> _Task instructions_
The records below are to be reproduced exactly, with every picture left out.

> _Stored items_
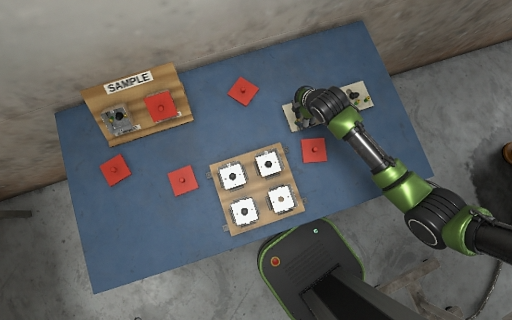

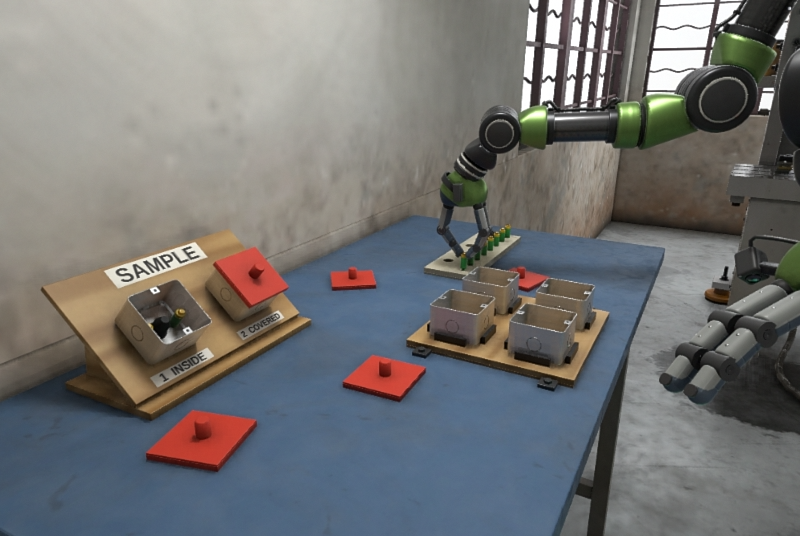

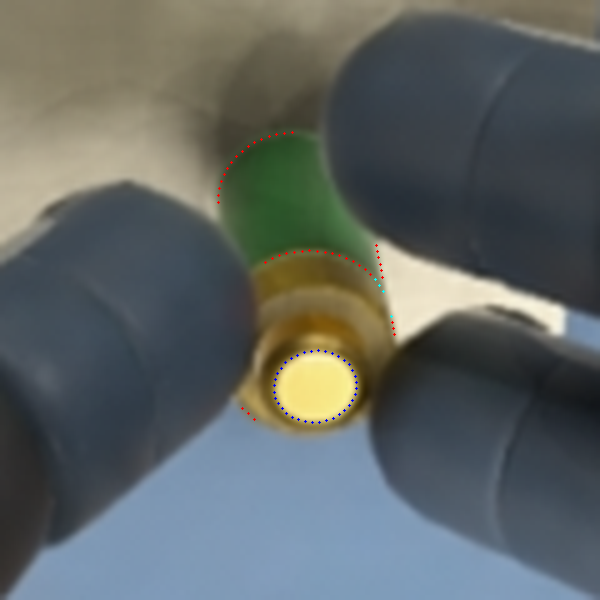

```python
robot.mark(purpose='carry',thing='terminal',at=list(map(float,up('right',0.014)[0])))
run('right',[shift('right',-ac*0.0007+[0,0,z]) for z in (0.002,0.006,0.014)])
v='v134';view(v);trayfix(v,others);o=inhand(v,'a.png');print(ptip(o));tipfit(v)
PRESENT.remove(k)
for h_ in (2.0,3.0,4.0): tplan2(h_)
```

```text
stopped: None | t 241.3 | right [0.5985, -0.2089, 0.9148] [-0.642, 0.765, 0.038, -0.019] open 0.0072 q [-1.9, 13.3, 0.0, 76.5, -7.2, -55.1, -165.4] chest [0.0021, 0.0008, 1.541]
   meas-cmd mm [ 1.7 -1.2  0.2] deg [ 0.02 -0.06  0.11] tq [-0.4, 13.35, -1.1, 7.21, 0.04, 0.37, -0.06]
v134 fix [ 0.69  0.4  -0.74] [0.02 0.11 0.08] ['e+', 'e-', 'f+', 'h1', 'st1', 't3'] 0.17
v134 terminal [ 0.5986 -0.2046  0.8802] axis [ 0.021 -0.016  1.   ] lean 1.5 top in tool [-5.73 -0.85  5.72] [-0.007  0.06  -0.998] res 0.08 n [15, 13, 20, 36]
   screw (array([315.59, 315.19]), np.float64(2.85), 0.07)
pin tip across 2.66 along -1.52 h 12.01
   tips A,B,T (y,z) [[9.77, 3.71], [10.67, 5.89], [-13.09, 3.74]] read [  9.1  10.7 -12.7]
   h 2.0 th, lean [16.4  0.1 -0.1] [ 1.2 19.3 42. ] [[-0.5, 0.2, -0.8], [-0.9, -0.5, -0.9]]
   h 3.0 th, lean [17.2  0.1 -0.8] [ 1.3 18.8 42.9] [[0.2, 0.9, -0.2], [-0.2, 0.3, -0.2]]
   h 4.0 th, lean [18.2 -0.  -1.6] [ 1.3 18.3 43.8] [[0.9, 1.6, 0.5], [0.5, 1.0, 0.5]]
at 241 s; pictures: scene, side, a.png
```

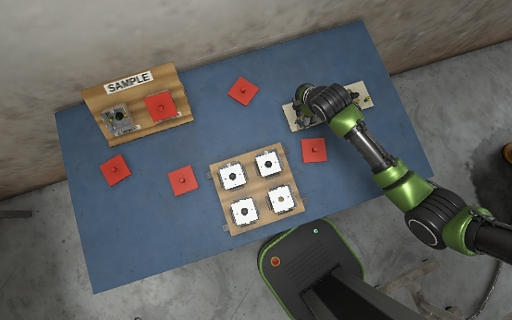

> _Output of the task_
```python
robot.mark(purpose='carry',thing='terminal',at=list(map(float,up('right',0.014)[0])))
run('right',[shift('right',-ac*0.0007+[0,0,z]) for z in (0.002,0.006,0.014)])
v='v134';view(v);trayfix(v,others);o=inhand(v,'a.png');print(ptip(o));tipfit(v)
PRESENT.remove(k)
for h_ in (2.0,3.0,4.0): tplan2(h_)
```

```text
stopped: None | t 241.3 | right [0.5985, -0.2089, 0.9148] [-0.642, 0.765, 0.038, -0.019] open 0.0072 q [-1.9, 13.3, 0.0, 76.5, -7.2, -55.1, -165.4] chest [0.0021, 0.0008, 1.541]
   meas-cmd mm [ 1.7 -1.2  0.2] deg [ 0.02 -0.06  0.11] tq [-0.4, 13.35, -1.1, 7.21, 0.04, 0.37, -0.06]
v134 fix [ 0.69  0.4  -0.74] [0.02 0.11 0.08] ['e+', 'e-', 'f+', 'h1', 'st1', 't3'] 0.17
v134 terminal [ 0.5986 -0.2046  0.8802] axis [ 0.021 -0.016  1.   ] lean 1.5 top in tool [-5.73 -0.85  5.72] [-0.007  0.06  -0.998] res 0.08 n [15, 13, 20, 36]
   screw (array([315.59, 315.19]), np.float64(2.85), 0.07)
pin tip across 2.66 along -1.52 h 12.01
   tips A,B,T (y,z) [[9.77, 3.71], [10.67, 5.89], [-13.09, 3.74]] read [  9.1  10.7 -12.7]
   h 2.0 th, lean [16.4  0.1 -0.1] [ 1.2 19.3 42. ] [[-0.5, 0.2, -0.8], [-0.9, -0.5, -0.9]]
   h 3.0 th, lean [17.2  0.1 -0.8] [ 1.3 18.8 42.9] [[0.2, 0.9, -0.2], [-0.2, 0.3, -0.2]]
   h 4.0 th, lean [18.2 -0.  -1.6] [ 1.3 18.3 43.8] [[0.9, 1.6, 0.5], [0.5, 1.0, 0.5]]
at 241 s; pictures: scene, side, a.png
```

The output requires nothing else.